Here, too, Beer’s stated design values of democratic socialism and cybernetic viable systems tell us much, although (again) nothing that either the designers anticipated or that correlates with the network’s actual development. Consider, for example, the design choices informing the futuristic Cybersyn “operations room” at the center of the state national network of telex machines. The room held “seven chairs arranged in a circle within a hexagonal room,” deliberately introducing an odd number to prevent voting ties, with walls lined with screens that displayed brightly colored graphic designs signaling economic data and warnings to state officials.19 On the armrest of each chair, a series of large, legible buttons awaited the command of both state officials and citizen-workers—although these designs reveal something about the gendered future of their networked Chile: these “large geometric buttons” were “big hand” buttons designed to be “thumped” when emphasizing a point.20 However, nowhere in the room, in Medina’s careful reading, does one encounter a keyboard, the gateway to the female secretarial classes at the time (and to incisive analyses by Mullaney and Stanton in this volume). The future was designed for male workers and officials who do not know how to type. Introducing a keyboard would “insinuate a girl between themselves and the machinery,” Beer claimed, “when it is vital that the occupants interact directly with the machine, and each other.”21 As Medina holds, “Such design decisions were not neutral. They reflected who the design team believed would hold power in Chile’s revolutionary context and enforced that vision. Male factory workers and government bureaucrats would have decision-making power. Other kinds of workers, such as clerical workers, and women, would not.”22
The historical design values—democratic socialism, socioeconomic justice, and male decision-making classes—reveal volumes about the time and place in which technologies merge with and emerged in society, including a sensitivity to the pressing political and social class issues of the day. However—and here is my critical point—these design values tell us very little about the actual conditions, causes, and complications shaping the network itself. Unlike the Soviet and American case studies, the explicit network design values in the Chile were oriented toward managing the very historical forces that undid it—oriented, that is, in vain: Project Cybersyn addressed but, facing broader political and military opposition, ultimately could not resolve the conditions of class unrest and revolt that toppled the Allende regime.

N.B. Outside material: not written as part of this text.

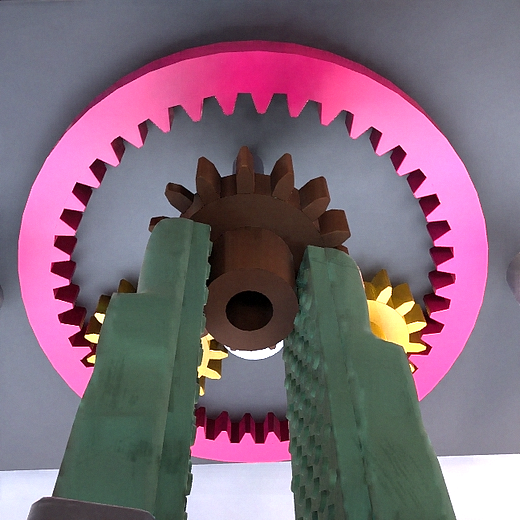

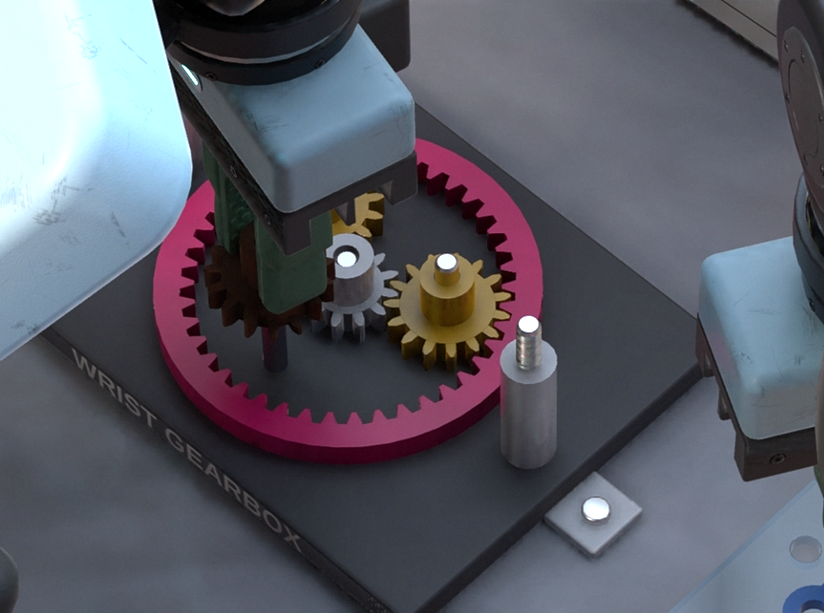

The Chilean case offers a vital reminder that network technologies, even when oriented toward relevant social values, are not enough to single-handedly change the values at work in society, for (of course) no technology alone can “fix” society since no technology ever contains society, no matter how smart we may imagine its social values to be. The point is not simply that technologies are political (imagine claiming otherwise in the wake of the Russian hacking of the 2016 US elections): it is that network projects are twice political for how they, first, surprise and betray their designers and, second, require actual institution building and collaborative realities far richer than any design—even that of the most self-reflexive cyberneticist—can account for. As the Chilean case shows, every network history begins with a history of the wider world. Once network observers set aside our visual design-value biases, the possibilities previously unseen behind this realization should delight, not disappoint.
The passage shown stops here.